Christian Schulz / 07.01.2016

Die Kritik ist berechtigt, aber auch nicht. Die Nachrichtensendungen und Talkshows in ARD und ZDF sind zum Teil unerträgluch geworden, aber sind die bei den privaten Sendern besser? Inhaltlich oder handwerklich. Leider nein. Vergleicht man mehr als Vorabendserien und Comedy-Shows, bezieht man arte, PHOENIX, 3SAT, ZDF-info, ZDFneo ... mit ein, dann ergibt sich ein deutlich anderes Bild.

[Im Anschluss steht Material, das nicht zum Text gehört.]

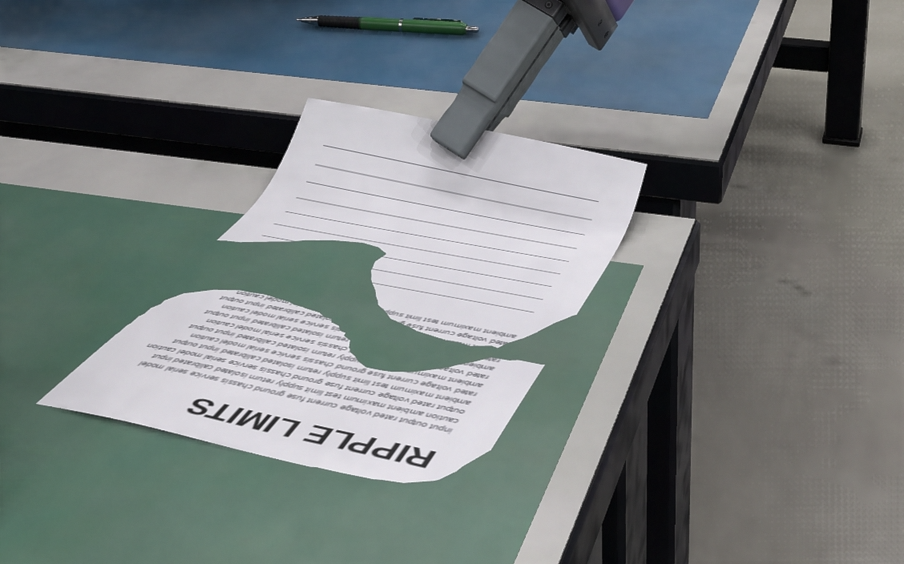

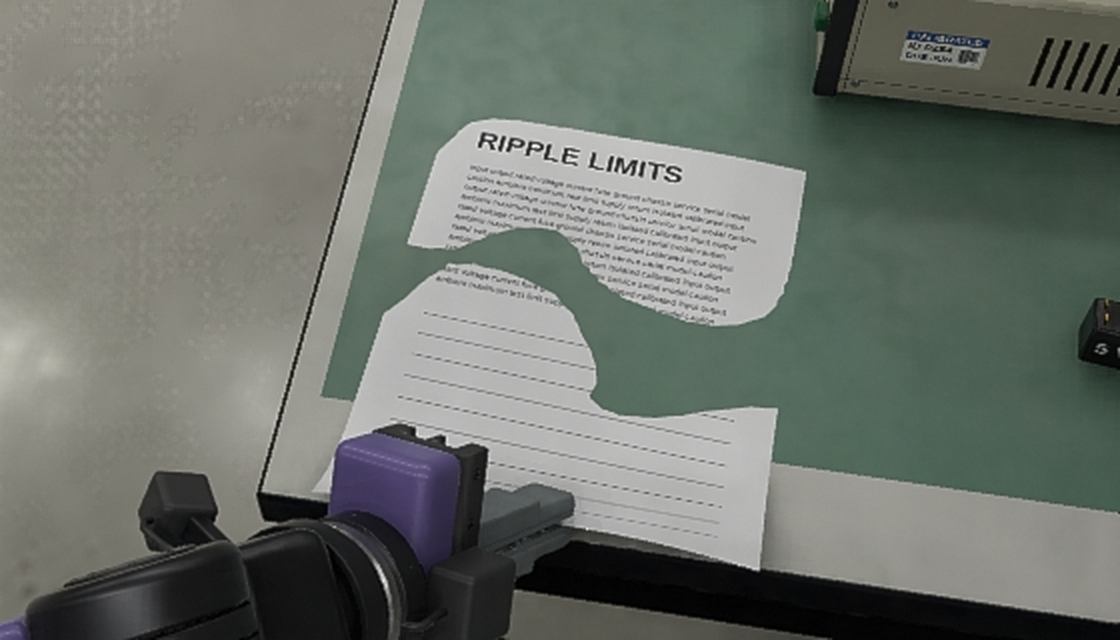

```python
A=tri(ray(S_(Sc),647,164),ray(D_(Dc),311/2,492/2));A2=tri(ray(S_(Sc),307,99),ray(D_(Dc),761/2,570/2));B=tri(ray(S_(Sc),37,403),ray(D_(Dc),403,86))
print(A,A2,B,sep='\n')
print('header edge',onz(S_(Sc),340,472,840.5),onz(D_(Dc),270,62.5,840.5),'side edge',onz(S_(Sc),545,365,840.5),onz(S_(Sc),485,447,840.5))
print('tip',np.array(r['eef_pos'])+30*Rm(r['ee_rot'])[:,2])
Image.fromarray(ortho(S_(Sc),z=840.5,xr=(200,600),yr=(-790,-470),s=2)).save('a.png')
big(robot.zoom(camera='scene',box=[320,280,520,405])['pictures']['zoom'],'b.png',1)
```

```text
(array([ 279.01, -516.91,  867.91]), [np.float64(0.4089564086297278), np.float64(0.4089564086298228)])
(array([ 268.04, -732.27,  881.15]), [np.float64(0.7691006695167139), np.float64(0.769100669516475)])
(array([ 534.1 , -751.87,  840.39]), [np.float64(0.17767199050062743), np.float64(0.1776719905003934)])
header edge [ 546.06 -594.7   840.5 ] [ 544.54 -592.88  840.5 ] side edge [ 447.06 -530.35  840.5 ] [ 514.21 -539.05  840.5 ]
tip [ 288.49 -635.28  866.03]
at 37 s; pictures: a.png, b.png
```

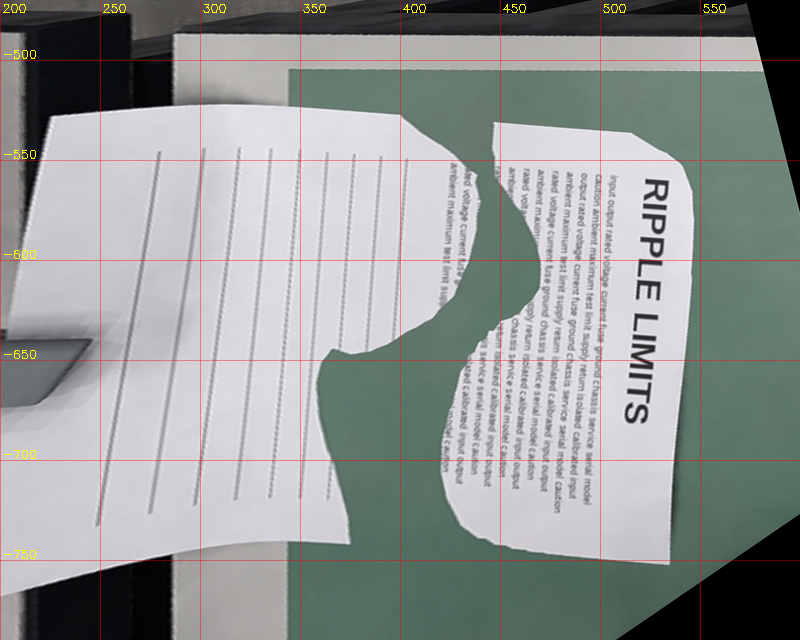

Sollte ich mich entscheiden müssen, ob ich lieber auf die genannten Sender oder auf rtl, SAT1, kabel1, ... verzichte, dann merke ich, dass ich lieber weiter Gebühren zahle.

Hartmut Laun / 07.01.2016

“Orwell 1994”, hier der Crimstop: Crimestop bedeutet die Fähigkeit gleichsam instinktiv auf der Schwelle jedes gefährlichen Gedankens HALT zu machen. Es schließt die Gabe ein, Analogien nicht zu verstehen, außerstande zu sein logische Irrtümer zu erkennen, die einfachsten Argumente mißzuverstehen… Crimestop bedeutet kurz gesagt, sich selbst schützende Dummheit.